Побежал вниз. Там уж все пассажиры сгрудились у левого борта и тоже смотрят на берег. А кто на корме, куда лает собака?
— Хозяин, наверно…
— Кто таков?
— Да мальчик, говорят, какой-то… Да его уж там нет, ушел, чтобы собака не видела… Да вон он!..
Подросток лет пятнадцати-шестнадцати. Я спросил его, кто он, откуда и куда. Ответил: учится в Чердыни, в лесотехническом техникуме, возвращается с каникул… Он стоял, смущенный тем, что вдруг оказался в центре внимания пассажиров, полуспрятавшись за стенку, чтоб не могла видеть собака с берега, а сам неотступно следил за нею. Даже отвечал на расспросы, не повертывая головы.
Лайка, верно, его. Кличка — Капитан. Хорошая охотница, какой и положено быть лайке, хотя еще нет трех лет от роду. Ходил с нею в лес — белковал удачно; шкурки убитых зверьков сдал — купил учебники, кое-что из вещей.
— Дак что же ты ее с собой не взял! — корят его кругом.

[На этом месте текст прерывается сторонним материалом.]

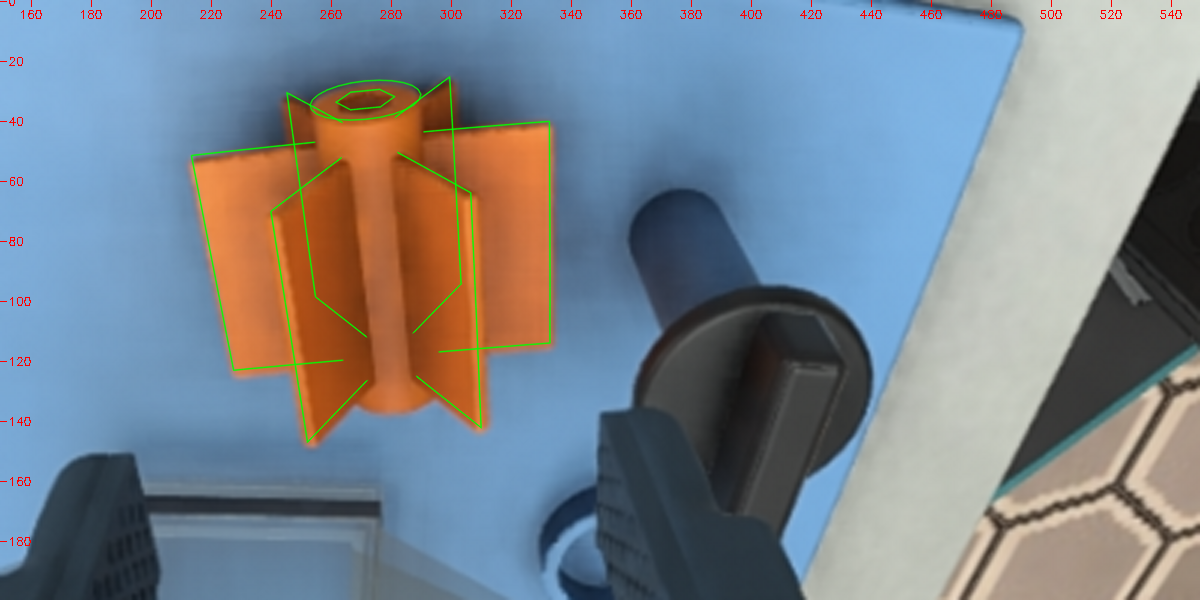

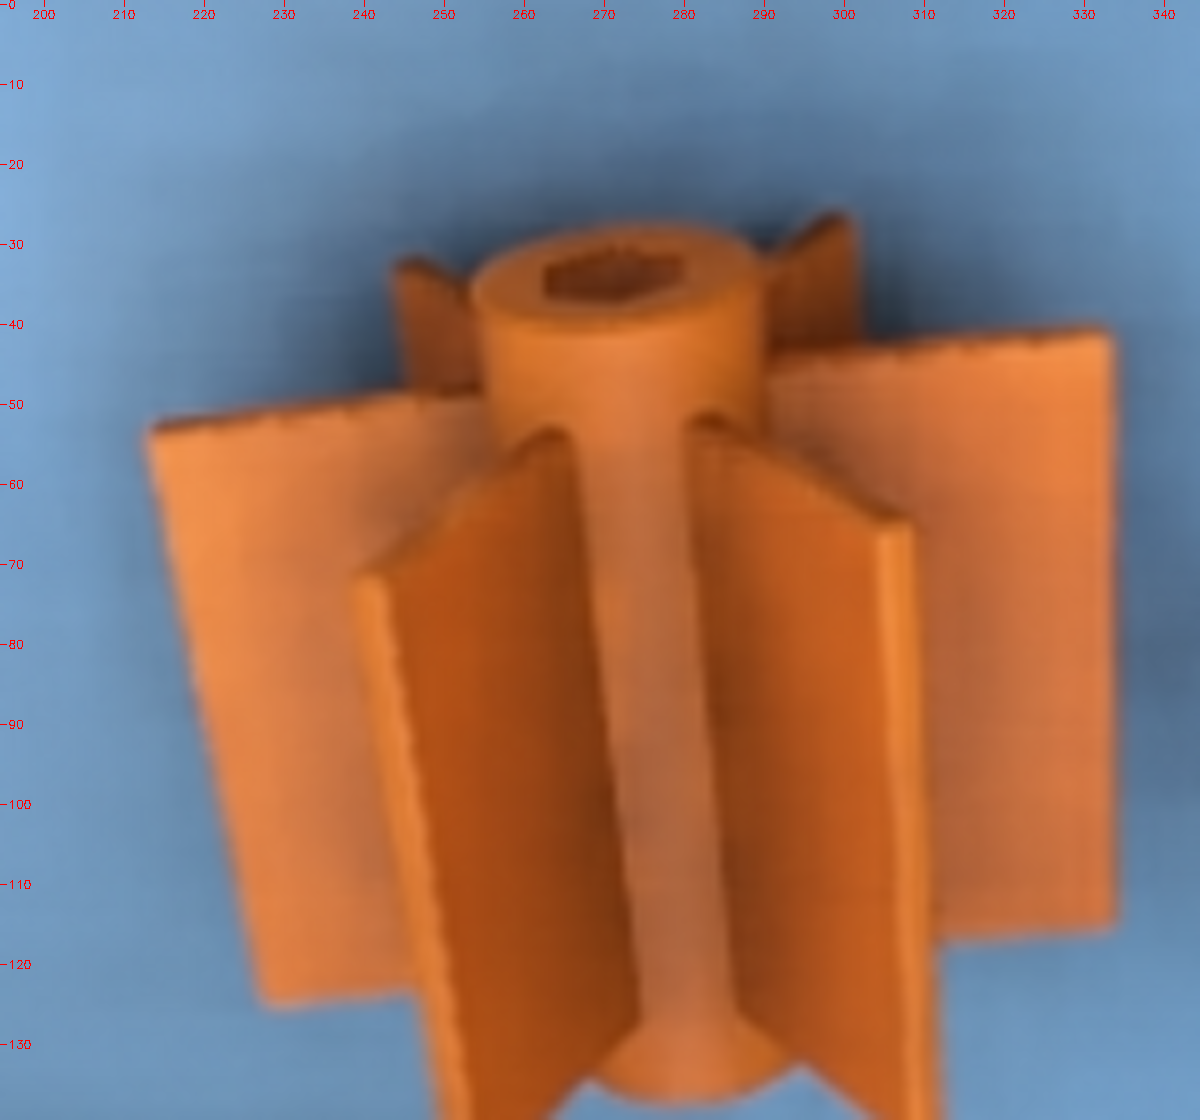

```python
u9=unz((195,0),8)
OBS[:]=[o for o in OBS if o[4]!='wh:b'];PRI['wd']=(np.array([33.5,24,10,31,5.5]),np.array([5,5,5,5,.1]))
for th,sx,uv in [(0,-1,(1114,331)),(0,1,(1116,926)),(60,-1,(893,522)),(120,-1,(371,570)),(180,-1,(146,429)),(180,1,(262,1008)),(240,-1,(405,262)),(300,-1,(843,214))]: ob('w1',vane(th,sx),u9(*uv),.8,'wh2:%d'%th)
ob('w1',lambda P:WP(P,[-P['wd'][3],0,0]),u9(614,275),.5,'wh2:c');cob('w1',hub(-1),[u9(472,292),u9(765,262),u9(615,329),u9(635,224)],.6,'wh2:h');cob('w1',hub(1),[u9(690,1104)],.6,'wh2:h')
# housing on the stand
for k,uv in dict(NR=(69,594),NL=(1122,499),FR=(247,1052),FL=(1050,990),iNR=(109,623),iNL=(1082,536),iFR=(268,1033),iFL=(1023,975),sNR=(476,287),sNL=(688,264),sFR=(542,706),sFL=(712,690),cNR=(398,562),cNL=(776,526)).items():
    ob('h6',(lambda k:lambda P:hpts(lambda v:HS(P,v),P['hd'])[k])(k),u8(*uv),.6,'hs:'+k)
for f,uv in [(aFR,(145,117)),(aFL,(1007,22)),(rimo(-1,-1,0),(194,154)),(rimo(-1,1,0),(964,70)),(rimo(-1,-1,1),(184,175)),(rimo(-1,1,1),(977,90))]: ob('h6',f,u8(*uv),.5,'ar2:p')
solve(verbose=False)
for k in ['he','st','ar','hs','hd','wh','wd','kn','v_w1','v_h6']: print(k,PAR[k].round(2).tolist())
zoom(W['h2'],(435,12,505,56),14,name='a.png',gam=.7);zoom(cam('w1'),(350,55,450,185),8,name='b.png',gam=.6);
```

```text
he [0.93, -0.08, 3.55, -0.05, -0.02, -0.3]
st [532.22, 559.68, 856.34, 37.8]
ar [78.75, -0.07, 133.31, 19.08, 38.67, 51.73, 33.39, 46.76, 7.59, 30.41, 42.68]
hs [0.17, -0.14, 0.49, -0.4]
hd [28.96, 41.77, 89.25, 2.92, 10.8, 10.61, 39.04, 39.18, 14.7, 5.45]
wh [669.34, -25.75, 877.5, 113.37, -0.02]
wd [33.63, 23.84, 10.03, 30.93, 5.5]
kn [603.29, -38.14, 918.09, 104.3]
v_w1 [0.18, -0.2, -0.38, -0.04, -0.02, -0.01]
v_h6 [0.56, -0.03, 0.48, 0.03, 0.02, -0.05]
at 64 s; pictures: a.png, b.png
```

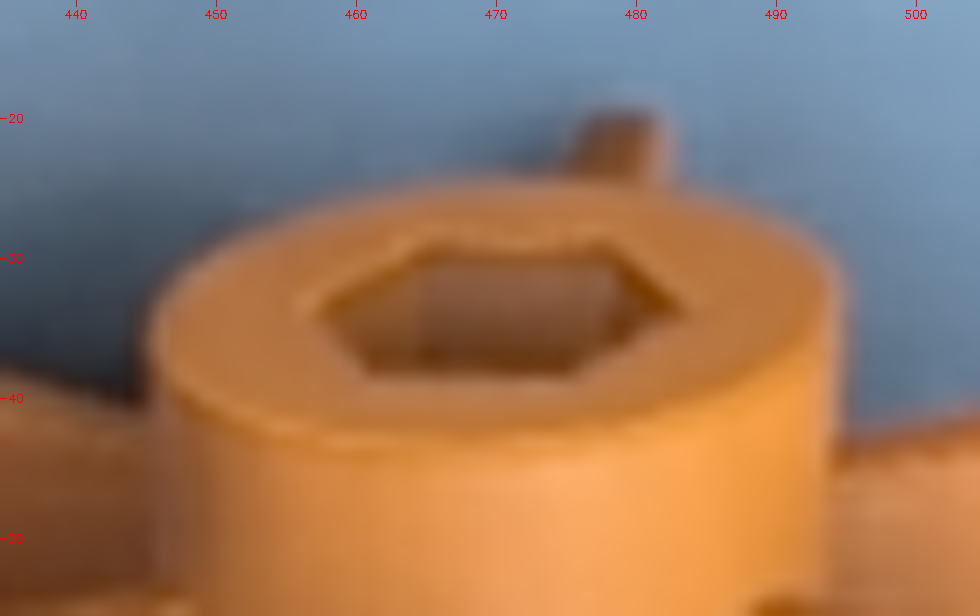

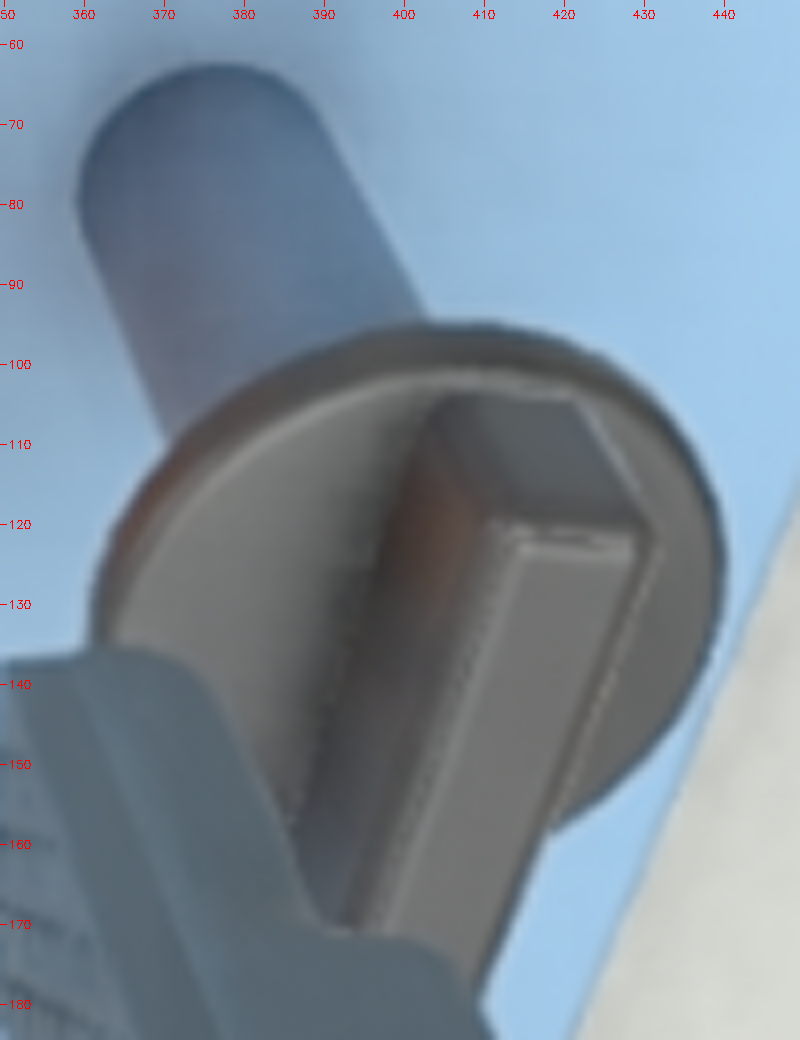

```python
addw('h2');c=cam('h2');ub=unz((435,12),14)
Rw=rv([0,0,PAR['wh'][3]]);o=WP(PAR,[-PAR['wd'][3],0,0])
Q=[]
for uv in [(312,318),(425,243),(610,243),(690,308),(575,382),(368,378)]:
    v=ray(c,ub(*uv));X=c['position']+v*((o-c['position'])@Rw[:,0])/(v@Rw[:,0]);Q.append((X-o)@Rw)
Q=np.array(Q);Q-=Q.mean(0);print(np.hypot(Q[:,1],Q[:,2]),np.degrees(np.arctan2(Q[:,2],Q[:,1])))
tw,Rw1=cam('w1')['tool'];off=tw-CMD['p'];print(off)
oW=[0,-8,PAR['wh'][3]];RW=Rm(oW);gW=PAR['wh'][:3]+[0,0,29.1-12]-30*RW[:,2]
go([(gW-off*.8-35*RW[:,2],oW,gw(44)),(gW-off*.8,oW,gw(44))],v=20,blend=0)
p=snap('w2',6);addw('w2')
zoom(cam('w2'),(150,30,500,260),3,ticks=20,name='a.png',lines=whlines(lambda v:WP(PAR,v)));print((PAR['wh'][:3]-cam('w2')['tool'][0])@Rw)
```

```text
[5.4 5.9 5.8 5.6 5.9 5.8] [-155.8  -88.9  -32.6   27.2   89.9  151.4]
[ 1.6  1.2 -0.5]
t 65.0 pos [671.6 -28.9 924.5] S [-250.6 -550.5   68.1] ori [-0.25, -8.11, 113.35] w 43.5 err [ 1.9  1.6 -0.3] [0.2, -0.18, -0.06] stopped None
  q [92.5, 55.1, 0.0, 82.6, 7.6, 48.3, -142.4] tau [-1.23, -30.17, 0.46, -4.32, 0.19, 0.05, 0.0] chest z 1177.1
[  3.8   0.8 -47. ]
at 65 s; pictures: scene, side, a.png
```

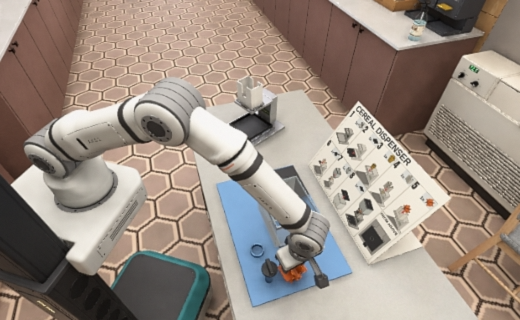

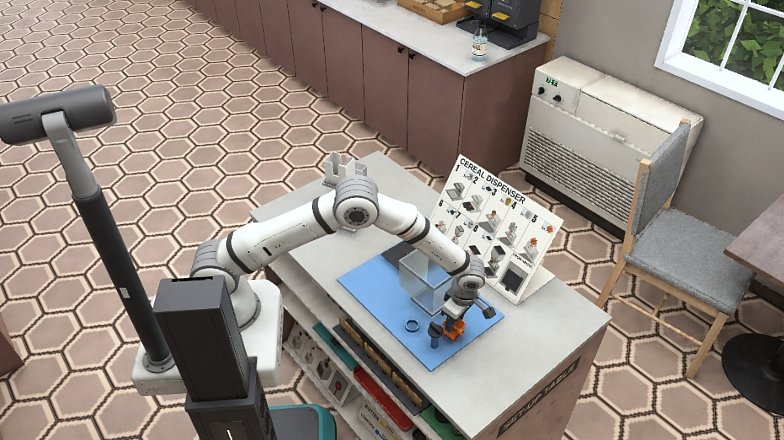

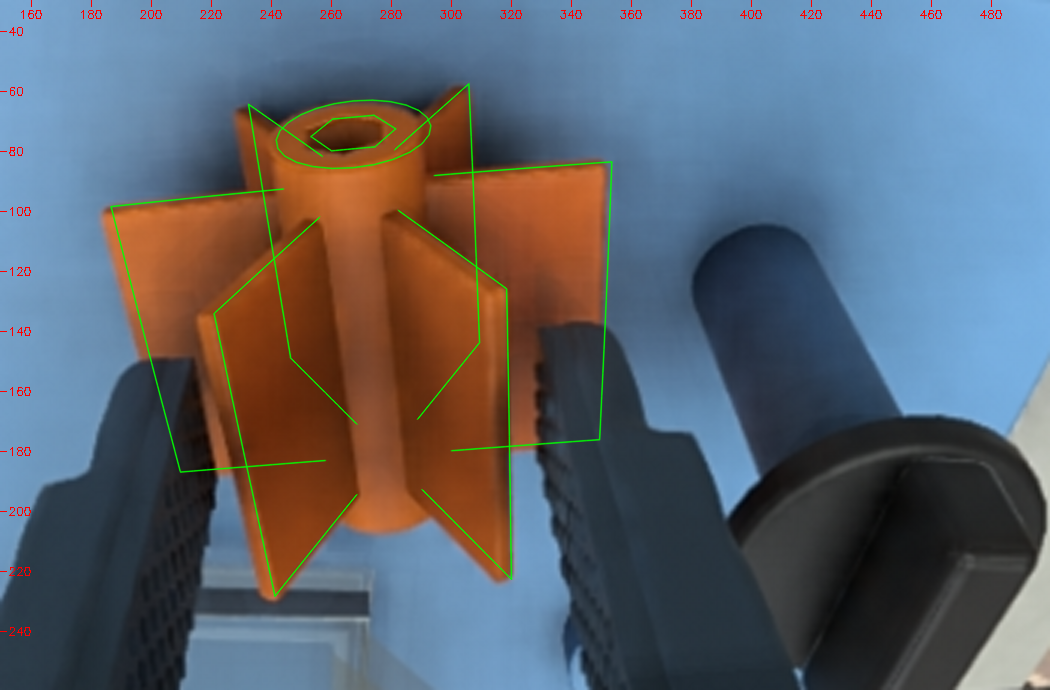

— А куда я ее возьму? Мне в общежитии придется жить… — возражал он, а у самого, видать, болит душа. Не оторвет взгляда от берега, в глазах тревога и печаль.
Спрашиваю:
— А дома есть кто-нибудь?
— Отец, мать…
— Так что же ты не наказал им присмотреть за собакой?
— Забыл запереть…
Оказывается, она примчалась за ним в тот момент, когда он садился на пароход. Хотела проскользнуть по трапу, на судно — не пустили. Ну что ж, не везут — есть ноги. Для преданного собачьего сердца не существует препятствий.
Опять началась длинная отмель. Собака показалась за ней. Бежала у самой кромки воды, стараясь держаться как можно ближе к пароходу, где находилось ее сокровище, ее хозяин, без которого она не могла оставаться. Не могла!